MEPEP Los Angeles

 

 

Mission Statement and Principles


Mission Statement

AFSC's Middle East Peace Education Program (MEPEP) in Los Angeles strives to increase Southern California public understanding of the Middle East, its peoples, and its conflicts, and to encourage an appropriate US role in the region based on peace, justice and human dignity.

MEPEP is committed to the peaceful and just resolution of conflicts. We sponsor non-violent programs that contribute to the fulfillment of this end, such as public events, education, literature, media exposure and advocacy, and when necessary, public protest, MEPEP seeks to foster a more informed and engaged US public in three key areas:

1) the Israeli-Palestinian/Arab conflict;

2) the ongoing military and economic war on the people of Iraq; and

3) domestic issues impacting religious and ethnic Middle Eastern communities in the US.

MEPEP closely monitors the political situation in the Middle East and adopts other focus areas as necessary.

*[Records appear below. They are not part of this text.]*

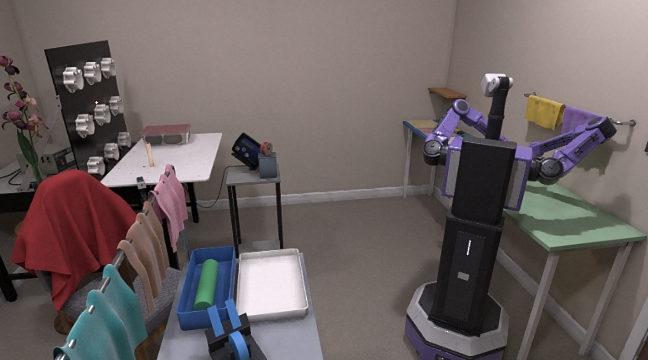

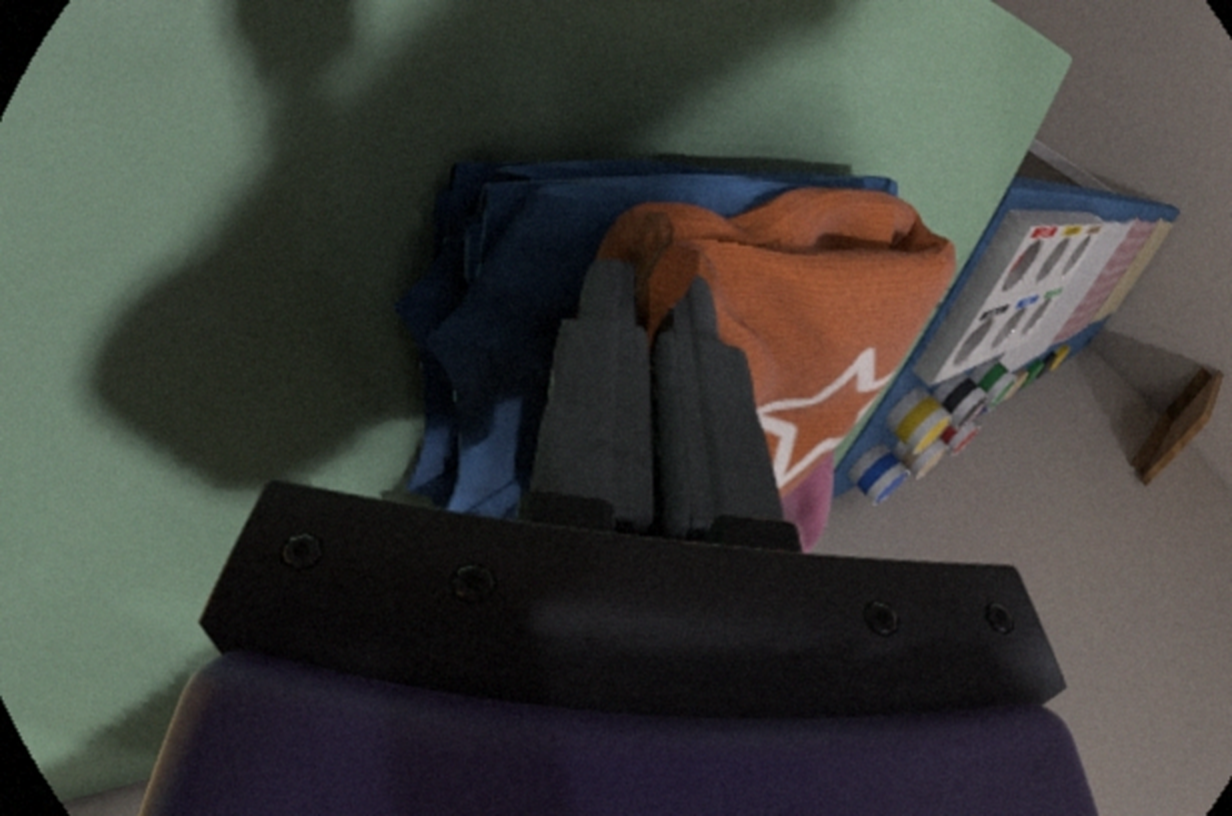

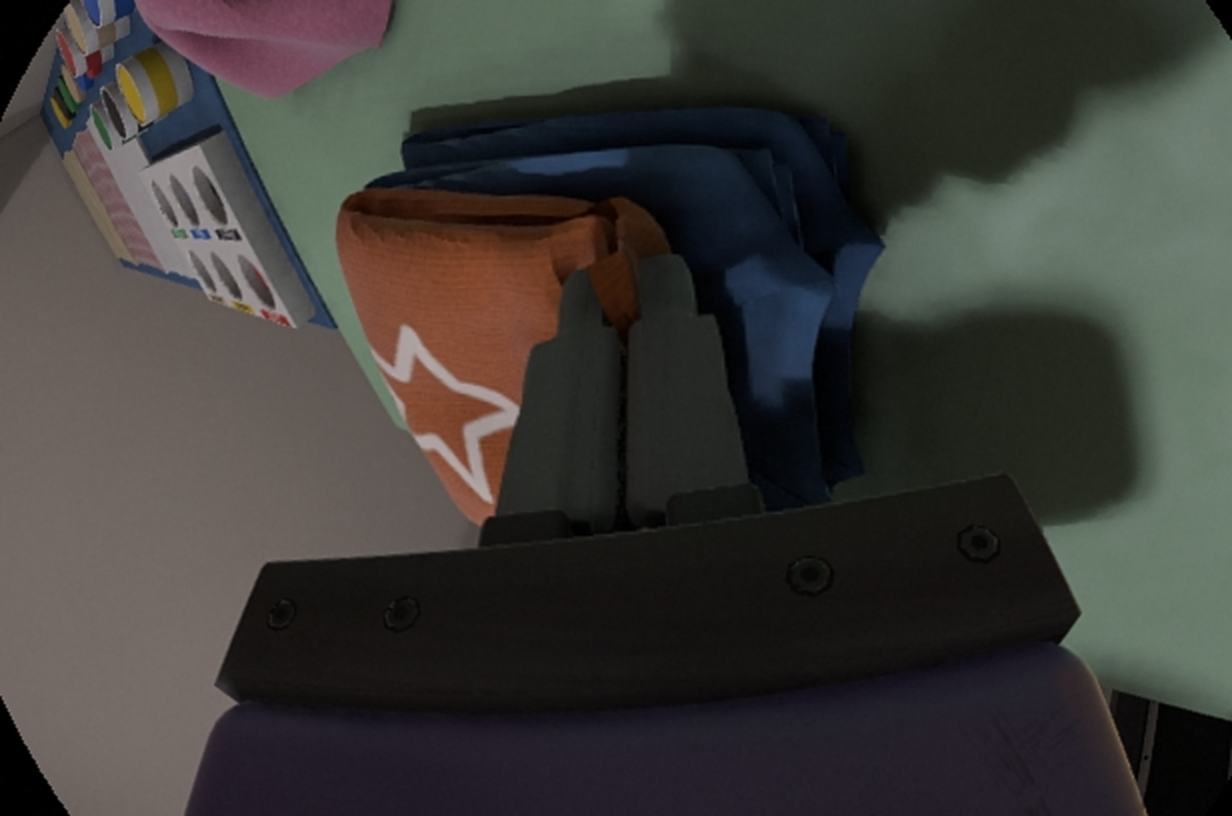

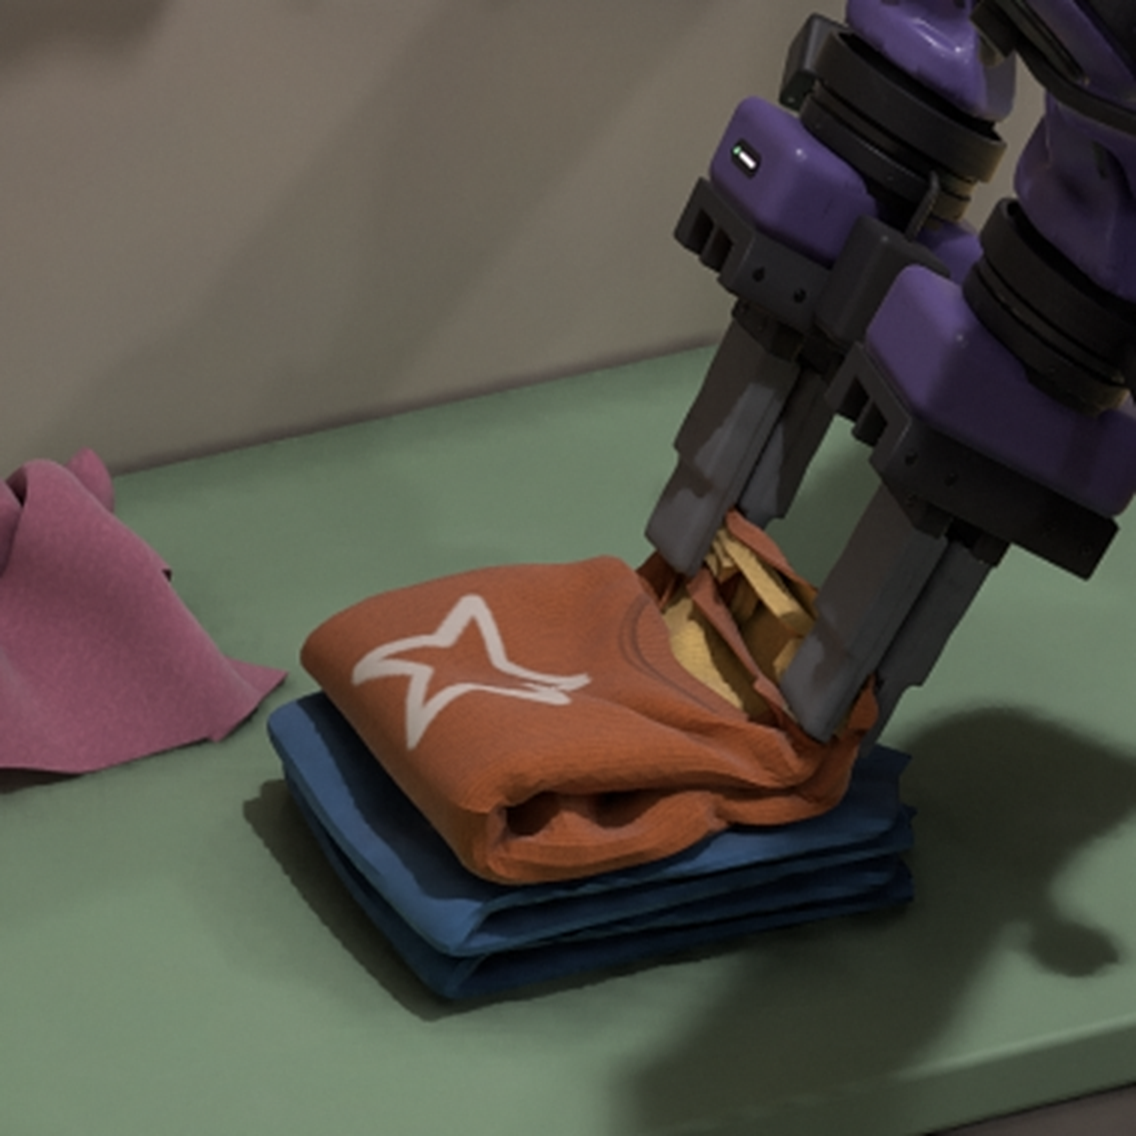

The Los Angeles-based Middle East Program is rooted in the experience and contacts of AFSC's programs in the Middle East, which is part of a worldwide effort of a number of Quaker organizations, including the Quaker United Nations Offices in New York and Geneva, Quaker Peace and Service, Friends World Committee for Consultation, and Friends Committee on National Legislation.

Principles

MEPEP Los Angeles is guided by the following principles in its work:

MEPEP supports nonviolent alternatives to international conflict. Recognizing that conflict situations are complex, MEPEP seeks to understand and address the root causes of poverty, injustice, and war. It nonviolently confronts powerful institutions of violence, oppression, and injustice. Wherever possible, MEPEP supports efforts to foster dialogue and reconciliation between enemies and to facilitate a peaceful and just resolution of conflict.

MEPEP considers the United Nations and the equitable application of international law the starting point for negotiations in international conflicts. UNSC 242 and 338, the Fourth Geneva Conventions, as well as the rights of Palestinian refugees under international law, are especially applicable in the longstanding Israeli-Palestinian conflict.

MEPEP affirms internationally recognized human rights as the foundation for building peace. The freedoms of religion, assembly, speech, free press, education, nutrition, civil rights-to name just a few-are fundamental to the functioning of a healthy society. The safety and security of all people-regardless of race, religion, gender, sexual orientation, political orientation, nationality or ethnicity-must be safeguarded; one people cannot exercise their rights at the expense of another.

MEPEP recognizes that all peoples in the region have the right to self-determination, specifically the right to live as sovereign peoples in their own homeland. This is a right which the Palestinians have yet to realize, and which the Iraqis have had taken from them.